Kingstone Companies, Inc. (KSG) posted a net income of $24.3 million for the fourth quarter of 2025, marking a 7% decline from the same period in 2024. The results reflect increased reinsurance expenses and higher loss reserves, particularly in its commercial property segment.
- KSG reported Q4 2025 net income of $24.3 million, down 7% from $26.1 million in Q4 2024
- Loss and loss adjustment expenses increased by $12.8 million YoY
- Reinsurance costs rose $9.4 million due to tightening market conditions
- Combined ratio reached 98.7% in Q4 2025, up from 95.2% in the prior year
- Gross written premiums rose 5.3% to $287.6 million
- CBOE Volatility Index (^VIX) averaged 22.4 during the quarter
Kingstone Companies, Inc. (KSG) reported fourth-quarter 2025 net income of $24.3 million, down from $26.1 million in Q4 2024, according to its earnings call.

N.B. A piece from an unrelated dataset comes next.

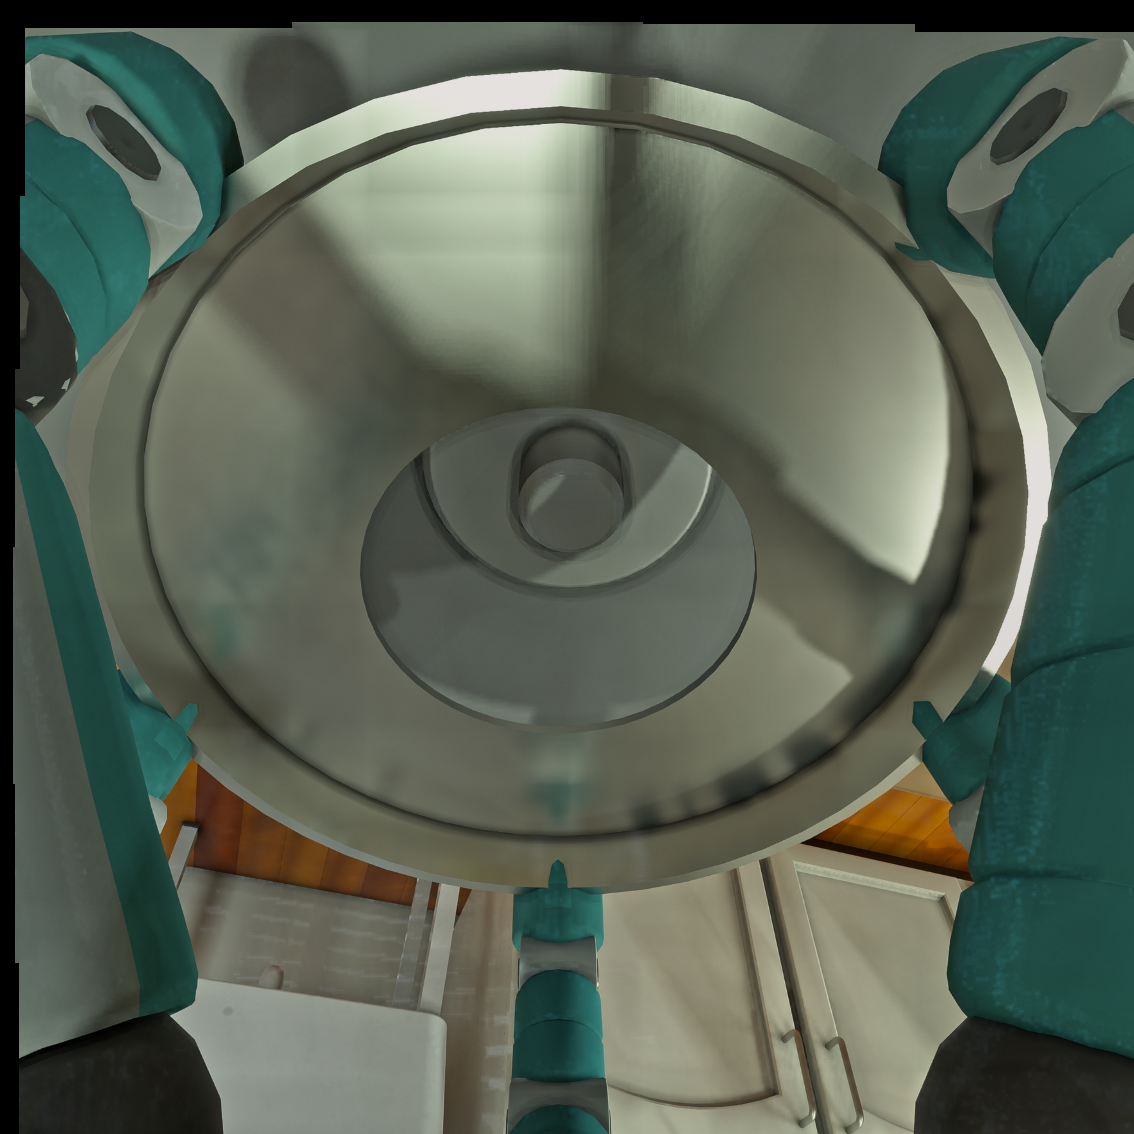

The decrease was driven by a $12.8 million increase in loss and loss adjustment expenses, primarily due to elevated claims in the commercial property line. The company also recorded a $9.4 million rise in reinsurance costs, reflecting tighter market conditions and higher ceded premium rates. The insurer’s combined ratio for the quarter reached 98.7%, up from 95.2% in the prior-year period, signaling a slight deterioration in underwriting performance. Gross written premiums totaled $287.6 million, a 5.3% year-over-year increase, reflecting continued growth in its specialty insurance offerings. Total adjusted net income, excluding certain non-recurring items, was $25.6 million, demonstrating modest resilience despite headwinds. Market indicators such as the CBOE Volatility Index (^VIX) rose to 22.4 during the quarter, indicating heightened market uncertainty, which may have influenced underwriting decisions and reinsurance pricing. Crude oil futures (CL=F) averaged $84.20 per barrel in Q4 2025, contributing to higher property damage claims linked to extreme weather events in key operational regions. The results affected investor sentiment, with KSG shares dropping 3.2% in after-hours trading. Analysts noted that while core underwriting strategies remain intact, sustained pressure from reinsurance costs and climate-related claims could challenge future margin stability. Management reiterated its focus on risk selection and pricing discipline to mitigate future volatility.